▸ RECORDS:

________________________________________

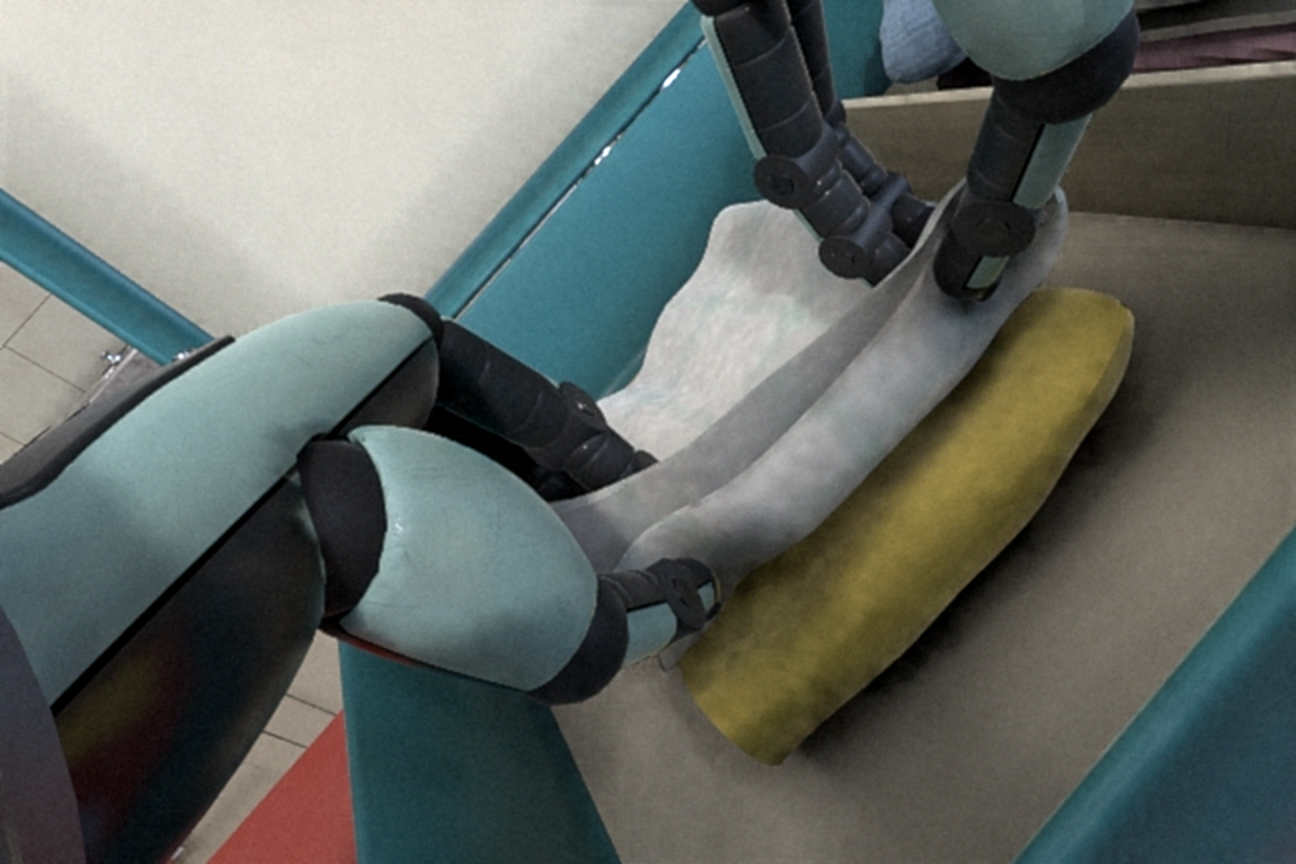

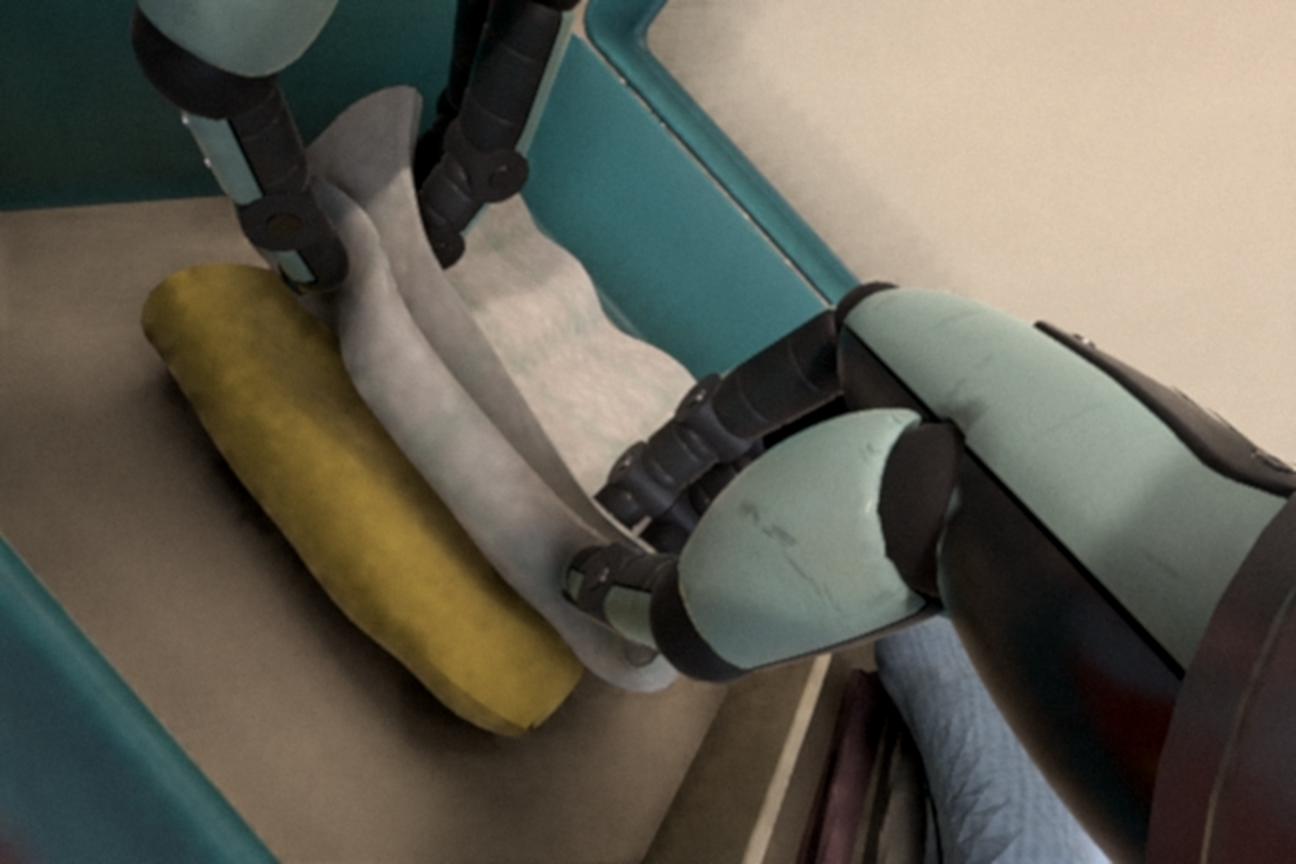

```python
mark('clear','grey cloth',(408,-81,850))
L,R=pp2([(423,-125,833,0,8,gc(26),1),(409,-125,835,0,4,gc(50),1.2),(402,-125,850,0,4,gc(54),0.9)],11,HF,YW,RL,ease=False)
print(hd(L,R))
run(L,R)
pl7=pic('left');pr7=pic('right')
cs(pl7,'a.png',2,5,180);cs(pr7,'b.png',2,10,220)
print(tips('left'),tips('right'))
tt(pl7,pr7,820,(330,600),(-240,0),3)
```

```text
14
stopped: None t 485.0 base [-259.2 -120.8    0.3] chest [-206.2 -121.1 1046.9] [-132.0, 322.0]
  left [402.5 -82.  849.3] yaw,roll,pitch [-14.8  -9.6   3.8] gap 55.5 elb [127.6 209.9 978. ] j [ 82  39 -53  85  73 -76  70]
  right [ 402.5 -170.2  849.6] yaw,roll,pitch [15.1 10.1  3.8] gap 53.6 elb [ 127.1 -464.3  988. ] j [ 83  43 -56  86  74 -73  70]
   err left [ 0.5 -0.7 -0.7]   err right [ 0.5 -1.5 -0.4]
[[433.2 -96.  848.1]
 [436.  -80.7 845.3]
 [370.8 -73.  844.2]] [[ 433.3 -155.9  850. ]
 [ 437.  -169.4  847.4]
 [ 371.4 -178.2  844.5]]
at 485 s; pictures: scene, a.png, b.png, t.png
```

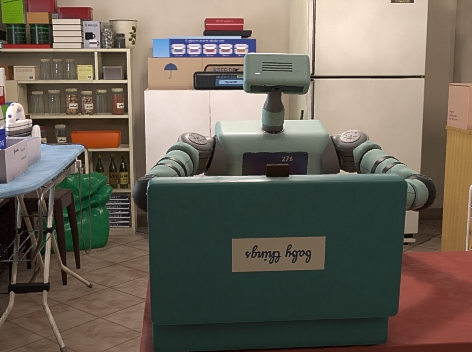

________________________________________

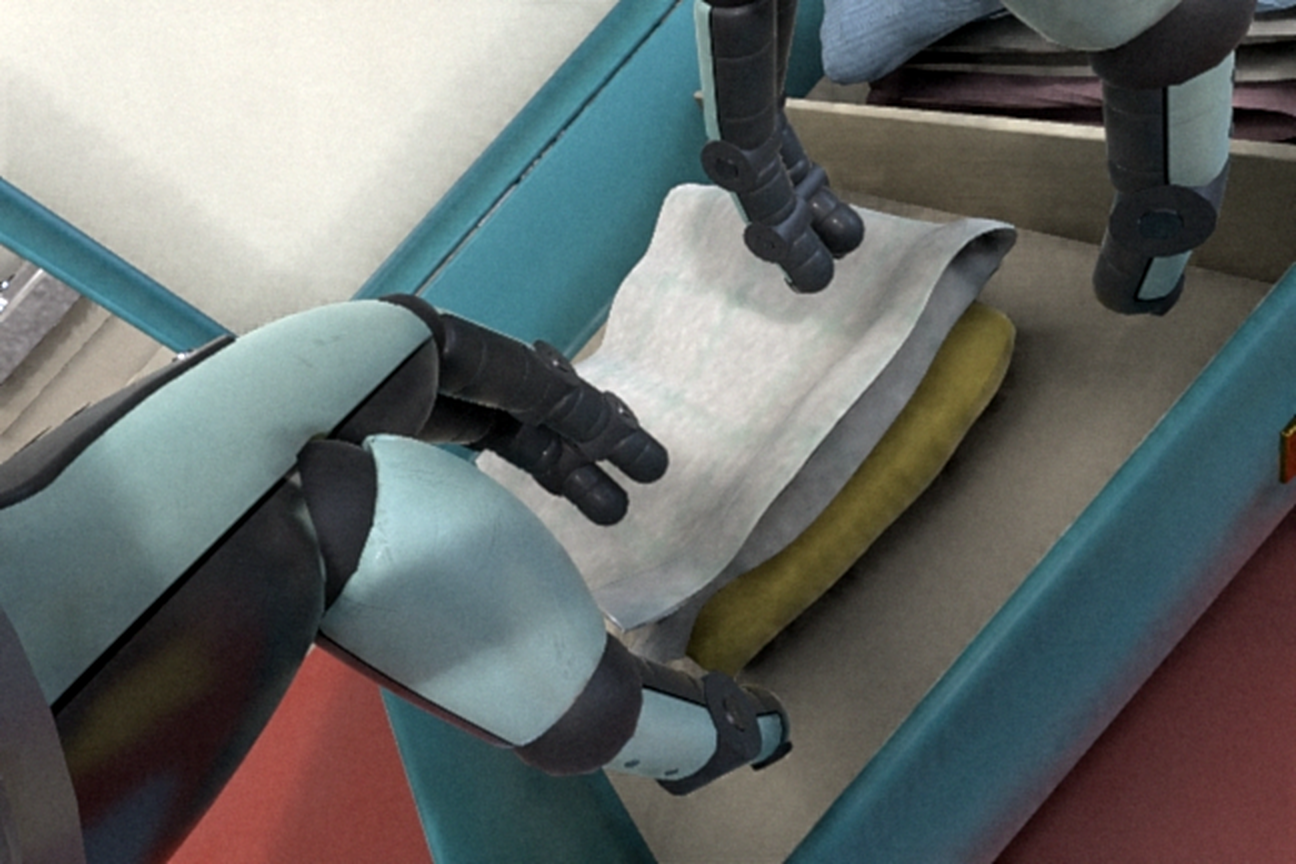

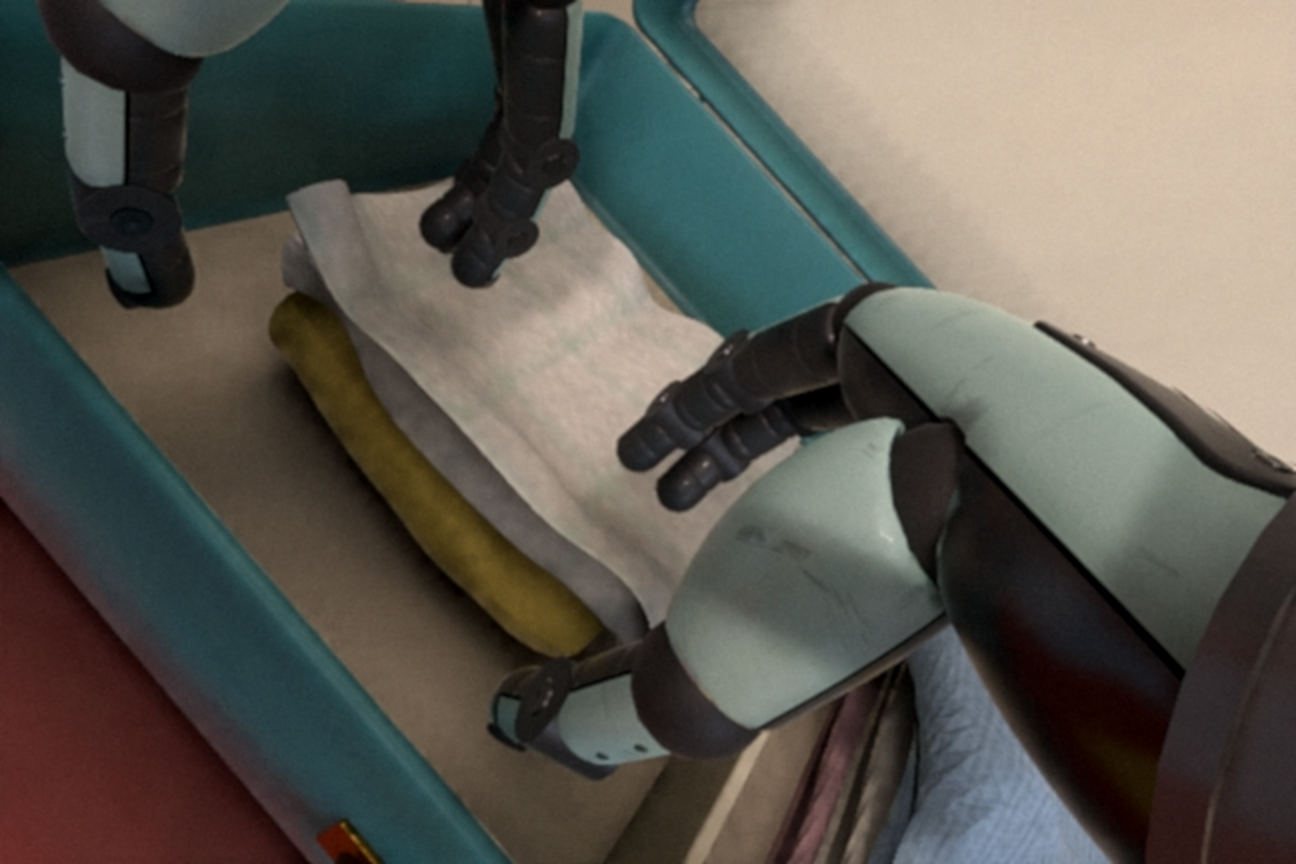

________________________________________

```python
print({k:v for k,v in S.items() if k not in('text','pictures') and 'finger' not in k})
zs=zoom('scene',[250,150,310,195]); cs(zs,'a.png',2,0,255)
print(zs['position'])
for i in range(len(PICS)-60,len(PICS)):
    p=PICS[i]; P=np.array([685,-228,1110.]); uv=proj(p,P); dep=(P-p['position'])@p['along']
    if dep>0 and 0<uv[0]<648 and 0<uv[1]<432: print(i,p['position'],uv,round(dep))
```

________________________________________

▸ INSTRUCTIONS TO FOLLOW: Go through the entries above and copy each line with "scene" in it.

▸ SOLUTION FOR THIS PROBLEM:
at 485 s; pictures: scene, a.png, b.png, t.png
zs=zoom('scene',[250,150,310,195]); cs(zs,'a.png',2,0,255)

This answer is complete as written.